Are there any quadratic/cubic etc polynomials with integer coefficients that contain an arithmetic progression of four or more?

Question

It is known that there are no four square numbers in arithmetic progression. The same goes for cube numbers, powers of four, etc. Does it follow then that there is no quadratic polynomial with integer coefficients that contain an arithmetic progression of four (or more)? Same question for cubic polynomials etc...

Answer 1

For quadratic polynomials

$\{P(x)=ax^2+bx+c:a,b,c,x\in\mathbb{Z}\}$

there are none with four values in arithmetic progression. For if there were, we would also have

$4aP+(b^2-4ac)=4a^2x^2+4abx+b^2=(2ax+b)^2$

with four values in arithmetic progression, and four integer squares in arithmetic progression do not exist.

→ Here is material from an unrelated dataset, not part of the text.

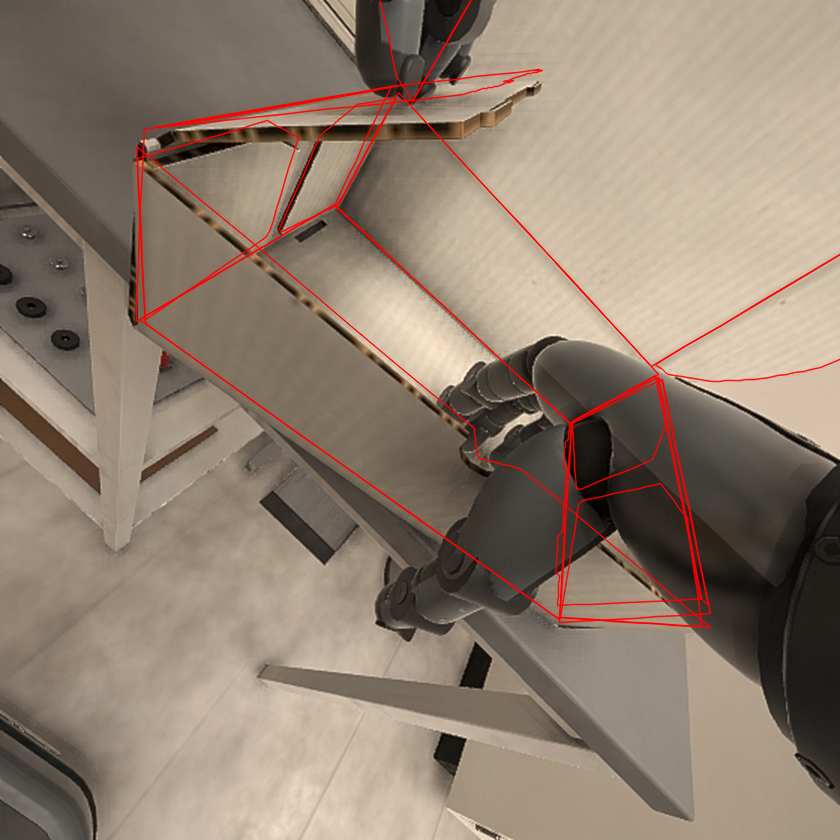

With cubic polynomials a set of four values in arithmetic progression is trivial because we can specify four function values independently, as for instance:

$P(0)=0,P(1)=9,P(2)=6,P(3)=3\implies P(x)=2x^3-12x^2+19x$

in which $P(4)=12$ and thus this cubic polynomial gives five values in arithmetic progression!

Answer 2

For fourth power polynomials this is quite possible: in fact for any four integers in arithmetic progression there exists a fourth power polynomial $f(x)$ such that, when $x$ takes the value of any of those integers, $f(x)=x$.

If $p,q,r,s$ are integers in arithmetic progression, we simply put:

$$f(x)=(x-p)(x-q)(x-r)(x-s)+x$$

Similarly for $n$th power polynomials and $n$ integers in arithmetic progression.